EXPAT LIFE IN CUENCA, ECUADOR #3
With my third entry in this ongoing series let me go to the beginning. Why become an expat? Why leave the country of your birth and nationality to live among strangers in a very different culture, perhaps one with earthquakes and volcanoes? My primary reason for moving abroad was that I always wanted to. I grew up reading Burroughs, Doyle [his lost world stories, not Sherlock Holmes], and later Graham Greene whose books were largely about expats getting into trouble. My goal almost from the first was to retire to another country. As I grew older and saw how narrow the lives of most of the elderly were, primarily from lack of money, I became convinced I didn’t want that for myself.
Being from Arizona I frequently vacationed in Mexico where I met a number of expats. They seemed to be fleeing marriages and/or debts. Later, I made a number of trips to Costa Rica before it was discovered and destroyed by expats and had any number of fascinating conversations with fugitive expats taking advantage of the lack of extradition. Later I had some good fortune. I lived most of year in Portugal working on a book and there got to know a number of British expats. Over a pint I often discussed their reasons for living in Portugal. Most were fleeing what they saw as the decline in British society and its economy. Others had married Portuguese women. Many lived there because it was cheaper and the quality of life was quite high with what fixed income they had.
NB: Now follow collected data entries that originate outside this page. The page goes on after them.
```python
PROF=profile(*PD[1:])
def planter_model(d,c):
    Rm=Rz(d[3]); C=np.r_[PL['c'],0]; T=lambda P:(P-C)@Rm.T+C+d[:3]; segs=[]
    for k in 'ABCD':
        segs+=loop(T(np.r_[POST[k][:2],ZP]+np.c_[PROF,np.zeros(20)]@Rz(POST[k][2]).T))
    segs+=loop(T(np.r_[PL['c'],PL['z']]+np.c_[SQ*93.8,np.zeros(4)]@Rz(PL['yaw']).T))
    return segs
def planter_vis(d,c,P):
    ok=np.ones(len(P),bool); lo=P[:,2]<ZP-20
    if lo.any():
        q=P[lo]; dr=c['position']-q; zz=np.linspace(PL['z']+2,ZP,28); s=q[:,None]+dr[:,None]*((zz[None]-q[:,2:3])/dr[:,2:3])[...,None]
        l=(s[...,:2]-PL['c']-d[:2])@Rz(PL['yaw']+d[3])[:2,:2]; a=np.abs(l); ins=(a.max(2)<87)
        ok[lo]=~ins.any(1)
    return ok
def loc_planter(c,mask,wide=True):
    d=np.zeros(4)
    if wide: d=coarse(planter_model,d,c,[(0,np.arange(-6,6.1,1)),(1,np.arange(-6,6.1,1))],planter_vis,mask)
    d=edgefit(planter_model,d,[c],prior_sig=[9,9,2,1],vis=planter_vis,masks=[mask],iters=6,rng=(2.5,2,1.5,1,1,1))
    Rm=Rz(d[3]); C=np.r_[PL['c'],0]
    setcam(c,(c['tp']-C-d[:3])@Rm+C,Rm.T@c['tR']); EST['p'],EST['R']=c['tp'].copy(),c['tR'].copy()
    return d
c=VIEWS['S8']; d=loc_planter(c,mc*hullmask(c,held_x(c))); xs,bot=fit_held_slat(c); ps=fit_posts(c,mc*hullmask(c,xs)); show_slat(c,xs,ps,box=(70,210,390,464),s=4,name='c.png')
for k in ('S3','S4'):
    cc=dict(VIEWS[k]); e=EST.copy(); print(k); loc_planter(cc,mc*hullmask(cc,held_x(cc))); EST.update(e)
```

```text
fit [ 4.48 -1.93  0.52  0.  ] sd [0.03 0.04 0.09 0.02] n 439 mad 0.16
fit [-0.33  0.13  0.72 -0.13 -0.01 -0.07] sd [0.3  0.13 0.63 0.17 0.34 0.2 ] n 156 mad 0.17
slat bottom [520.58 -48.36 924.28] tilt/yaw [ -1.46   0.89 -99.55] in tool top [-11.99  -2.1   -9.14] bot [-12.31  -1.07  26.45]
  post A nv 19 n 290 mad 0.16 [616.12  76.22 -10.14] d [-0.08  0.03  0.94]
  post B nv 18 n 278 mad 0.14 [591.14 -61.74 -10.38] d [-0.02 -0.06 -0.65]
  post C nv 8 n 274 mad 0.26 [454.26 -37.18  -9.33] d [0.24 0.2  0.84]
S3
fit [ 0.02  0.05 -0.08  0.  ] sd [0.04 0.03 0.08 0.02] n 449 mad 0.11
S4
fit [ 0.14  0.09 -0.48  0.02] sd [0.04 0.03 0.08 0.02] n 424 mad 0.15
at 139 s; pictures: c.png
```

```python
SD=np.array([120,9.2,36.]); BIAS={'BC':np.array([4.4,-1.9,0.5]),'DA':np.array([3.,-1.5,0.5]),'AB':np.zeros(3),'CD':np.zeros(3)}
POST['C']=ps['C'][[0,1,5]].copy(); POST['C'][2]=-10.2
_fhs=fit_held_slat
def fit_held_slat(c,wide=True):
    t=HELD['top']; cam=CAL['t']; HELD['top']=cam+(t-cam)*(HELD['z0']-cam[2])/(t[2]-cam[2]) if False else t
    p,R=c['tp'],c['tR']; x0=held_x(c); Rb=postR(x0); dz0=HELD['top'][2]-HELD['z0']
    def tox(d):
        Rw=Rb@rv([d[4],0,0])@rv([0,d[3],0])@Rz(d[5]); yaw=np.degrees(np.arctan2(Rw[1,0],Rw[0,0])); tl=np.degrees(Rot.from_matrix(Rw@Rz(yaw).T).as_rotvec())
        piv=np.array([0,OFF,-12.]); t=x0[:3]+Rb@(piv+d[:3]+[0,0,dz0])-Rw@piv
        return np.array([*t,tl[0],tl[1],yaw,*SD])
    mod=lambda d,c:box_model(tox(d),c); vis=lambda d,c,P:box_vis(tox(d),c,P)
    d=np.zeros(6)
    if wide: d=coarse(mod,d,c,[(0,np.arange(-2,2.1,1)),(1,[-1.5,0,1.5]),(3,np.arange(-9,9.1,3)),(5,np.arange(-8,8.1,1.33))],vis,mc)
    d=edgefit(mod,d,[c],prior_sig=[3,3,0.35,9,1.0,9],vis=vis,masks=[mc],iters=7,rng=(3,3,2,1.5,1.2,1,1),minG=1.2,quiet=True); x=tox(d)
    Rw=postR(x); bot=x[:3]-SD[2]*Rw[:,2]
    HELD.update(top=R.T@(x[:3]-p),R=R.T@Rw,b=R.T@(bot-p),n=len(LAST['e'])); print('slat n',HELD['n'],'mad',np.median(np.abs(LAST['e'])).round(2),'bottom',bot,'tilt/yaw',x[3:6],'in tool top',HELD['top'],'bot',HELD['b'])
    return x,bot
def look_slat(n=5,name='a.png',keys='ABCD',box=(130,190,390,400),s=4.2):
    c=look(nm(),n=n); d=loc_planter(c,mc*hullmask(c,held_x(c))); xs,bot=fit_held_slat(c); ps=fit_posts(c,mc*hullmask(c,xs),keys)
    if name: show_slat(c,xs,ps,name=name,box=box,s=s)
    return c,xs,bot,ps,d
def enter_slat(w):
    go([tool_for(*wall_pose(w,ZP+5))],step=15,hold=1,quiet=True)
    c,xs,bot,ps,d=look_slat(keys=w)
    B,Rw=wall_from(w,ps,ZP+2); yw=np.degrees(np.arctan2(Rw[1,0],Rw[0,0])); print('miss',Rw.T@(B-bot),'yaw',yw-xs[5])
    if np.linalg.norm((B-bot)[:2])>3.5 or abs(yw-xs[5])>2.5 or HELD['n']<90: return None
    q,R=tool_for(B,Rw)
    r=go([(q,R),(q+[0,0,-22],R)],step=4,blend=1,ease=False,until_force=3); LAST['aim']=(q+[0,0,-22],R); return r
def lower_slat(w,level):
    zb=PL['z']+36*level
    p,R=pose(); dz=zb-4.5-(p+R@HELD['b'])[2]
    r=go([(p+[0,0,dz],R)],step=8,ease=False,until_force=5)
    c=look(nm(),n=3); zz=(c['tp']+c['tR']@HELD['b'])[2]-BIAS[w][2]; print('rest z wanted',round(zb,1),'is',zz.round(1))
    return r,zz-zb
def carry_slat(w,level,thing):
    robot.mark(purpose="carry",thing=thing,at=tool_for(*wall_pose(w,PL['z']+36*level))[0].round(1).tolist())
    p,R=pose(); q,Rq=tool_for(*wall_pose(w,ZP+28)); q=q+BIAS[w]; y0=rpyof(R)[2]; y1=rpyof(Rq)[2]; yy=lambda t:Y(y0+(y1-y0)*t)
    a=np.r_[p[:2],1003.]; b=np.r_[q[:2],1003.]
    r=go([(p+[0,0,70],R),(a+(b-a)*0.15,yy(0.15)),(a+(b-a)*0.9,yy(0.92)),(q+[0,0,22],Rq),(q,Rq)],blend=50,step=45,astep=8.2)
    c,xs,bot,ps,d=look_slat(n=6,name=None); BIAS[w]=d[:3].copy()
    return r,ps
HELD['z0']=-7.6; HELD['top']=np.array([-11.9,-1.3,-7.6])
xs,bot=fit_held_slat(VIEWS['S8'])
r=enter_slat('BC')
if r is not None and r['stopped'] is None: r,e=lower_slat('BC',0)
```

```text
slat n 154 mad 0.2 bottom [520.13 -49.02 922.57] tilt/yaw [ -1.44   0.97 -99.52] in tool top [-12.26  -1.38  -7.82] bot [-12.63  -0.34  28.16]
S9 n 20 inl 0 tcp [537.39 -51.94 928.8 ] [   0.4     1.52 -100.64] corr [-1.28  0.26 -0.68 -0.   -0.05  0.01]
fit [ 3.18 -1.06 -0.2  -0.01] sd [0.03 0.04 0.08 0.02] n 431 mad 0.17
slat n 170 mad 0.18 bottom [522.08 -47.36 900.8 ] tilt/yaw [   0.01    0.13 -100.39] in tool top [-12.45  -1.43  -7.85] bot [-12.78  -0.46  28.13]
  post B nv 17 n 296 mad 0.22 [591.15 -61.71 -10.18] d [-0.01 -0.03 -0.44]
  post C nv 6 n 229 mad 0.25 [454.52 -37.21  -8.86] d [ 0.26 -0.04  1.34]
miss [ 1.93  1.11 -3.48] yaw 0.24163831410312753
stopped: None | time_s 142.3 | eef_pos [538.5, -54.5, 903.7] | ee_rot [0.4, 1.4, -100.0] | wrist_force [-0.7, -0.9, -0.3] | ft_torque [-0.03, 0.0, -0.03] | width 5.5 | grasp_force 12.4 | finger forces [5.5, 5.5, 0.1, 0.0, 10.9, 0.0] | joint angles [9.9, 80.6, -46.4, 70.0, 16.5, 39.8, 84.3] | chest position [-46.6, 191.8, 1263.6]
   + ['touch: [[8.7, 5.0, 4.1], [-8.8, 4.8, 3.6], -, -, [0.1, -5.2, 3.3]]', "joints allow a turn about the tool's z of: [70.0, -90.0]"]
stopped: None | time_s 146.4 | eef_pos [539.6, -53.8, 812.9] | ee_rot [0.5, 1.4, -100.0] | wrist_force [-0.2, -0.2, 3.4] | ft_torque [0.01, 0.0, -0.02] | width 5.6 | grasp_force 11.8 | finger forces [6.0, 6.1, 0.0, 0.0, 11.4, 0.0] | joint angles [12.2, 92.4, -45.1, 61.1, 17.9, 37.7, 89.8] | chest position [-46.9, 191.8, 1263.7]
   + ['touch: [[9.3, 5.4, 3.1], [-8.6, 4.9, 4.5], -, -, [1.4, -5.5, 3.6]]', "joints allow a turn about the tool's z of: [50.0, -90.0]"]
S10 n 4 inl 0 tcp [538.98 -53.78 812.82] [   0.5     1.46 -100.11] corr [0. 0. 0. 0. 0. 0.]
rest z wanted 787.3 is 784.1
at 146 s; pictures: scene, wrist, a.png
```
Later I traveled for work in Vietnam and Thailand. Again, mostly in bars, I meant a wide range of expats, in this case from the U.K. but also from Australia and Europe. Two men I talked to told the same story. One was from Belgium, they other from The Netherlands. They were unhappily married with children. Their company sent them to Vietnam or Thailand. They acquired a local, very accommodating girlfriend who soon had a baby, asked for a work extension, then asked for another which was refused. In both cases they quit their job, found a local one managing in one of the new Western companies opening up and just stayed. They both told me they never told their wives what they were doing, never contacted their families and had no regrets. Well, maybe. I also met a U.S. graduate student supposedly writing his dissertation. He said his adviser cautioned him to come back, that the last candidate who had gone to Asia never returned. This guy had been there six years and was teaching at a regional college. He said he was going back and I pretended to believe him.
Here in Ecuador your average expat is retired from the U.S. or Canada, is married and here with his wife. A surprising number have minority spouses or, as I do, a wife originally from another country who immigrated to the U.S. They say the primary reason they live here is economics. They can simply live a much better life here on a retirement income that would only keep them alive in North America. Some want a foreign experience and always plan to go back home.
I have to agree on quality of life for your income. We live in a penthouse with commanding views of the Andes and Tomabamba River, belong to the country club, travel whenever we want and have absolutely no money concerns. We’re not alone. I know two couples who had serious financial reverses n 2008, moved here, rebuilt their fortune as they didn’t need it to live, then returned to the states.
There’s a lot more to my story: the poor quality of American food, lack of control of medical care, taxes and insurance costs, the increasing leftward movement of all social institutions, lack of tolerance for those not conforming, many more, but I’ll write about those later. Be well, be happy. Life is too short to be miserable.